Добряк пообещал, что мне достаточно выйти к Пограничью, а дальше клубок сам покажет дорогу. Я знал несколько мест, где ткань реальности истончается достаточно, чтобы сквозь неё можно было пройти, не боясь. Самым безопасным из них была свалка. Я вышел на окраину миров и сразу почувствовал себя легче, будто после долгого похода сбросил с плеч тяжёлый рюкзак.

В мусорных кучах копошилось странное существо – один из обитателей Пограничья. Это была шестиногая тварь размером со взрослого пони. Туловище у неё обросло жёстким чёрным мехом, из которого торчали голые суставчатые конечности. Шеи почти не было. На круглой неповоротливой голове я увидел человеческое лицо, такое же белое, как ноги. Смотрелось оно дико, словно на мохнатого таракана нацепили гипсовую театральную маску. В глазах – никакого выражения. Из угла рта тянулась ниточка слюны.

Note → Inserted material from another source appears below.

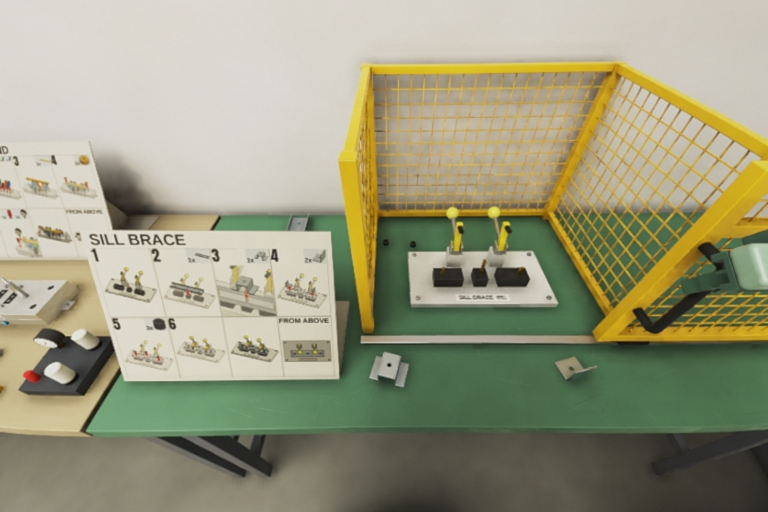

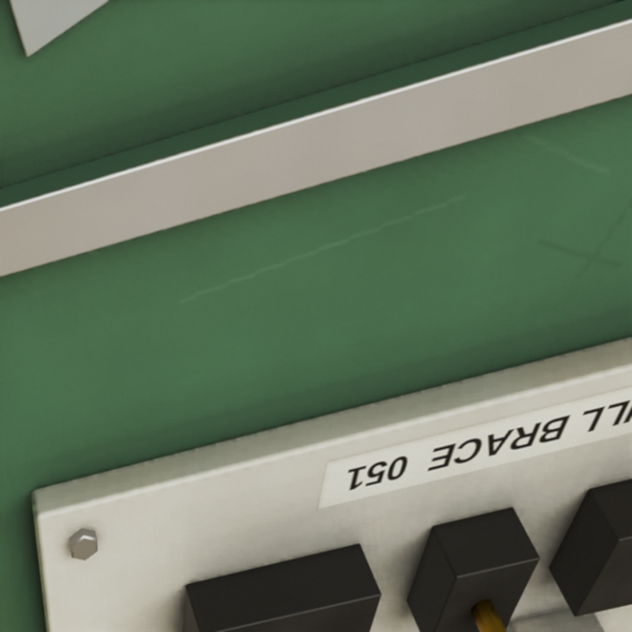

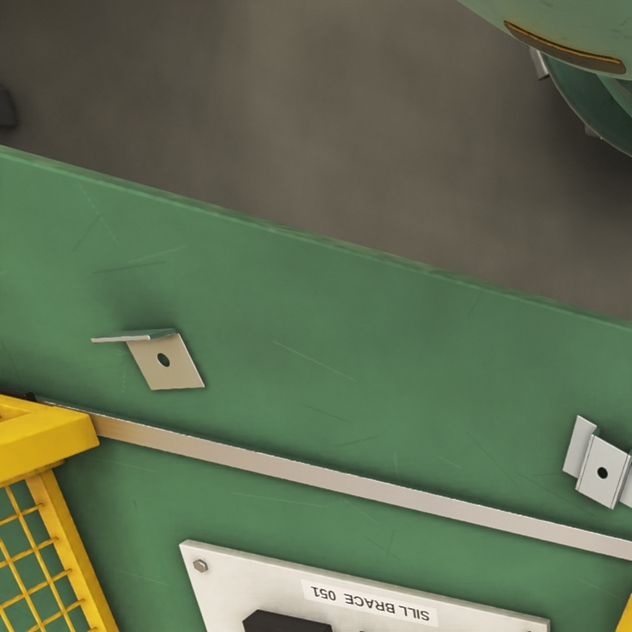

Заметив меня, тварь на минуту замерла, принюхалась и тут же продолжила нехитрое дело. Она меня не боялась. Я никогда не трогал это безобидное порождение городской свалки.

Её называли Мусорщицей – понятно, за что. Где-то в катакомбах под городом она устроила себе гнездо, сволокла туда старые одеяла и проколотые шины. Как лесная белка, тварь делала запасы на случай заморозков. Весной погода переменчива. Ей становилось сложно копаться в кучах на свалке, когда земля покрывалась инеем. Ничто не защищало ее голые конечности от холода.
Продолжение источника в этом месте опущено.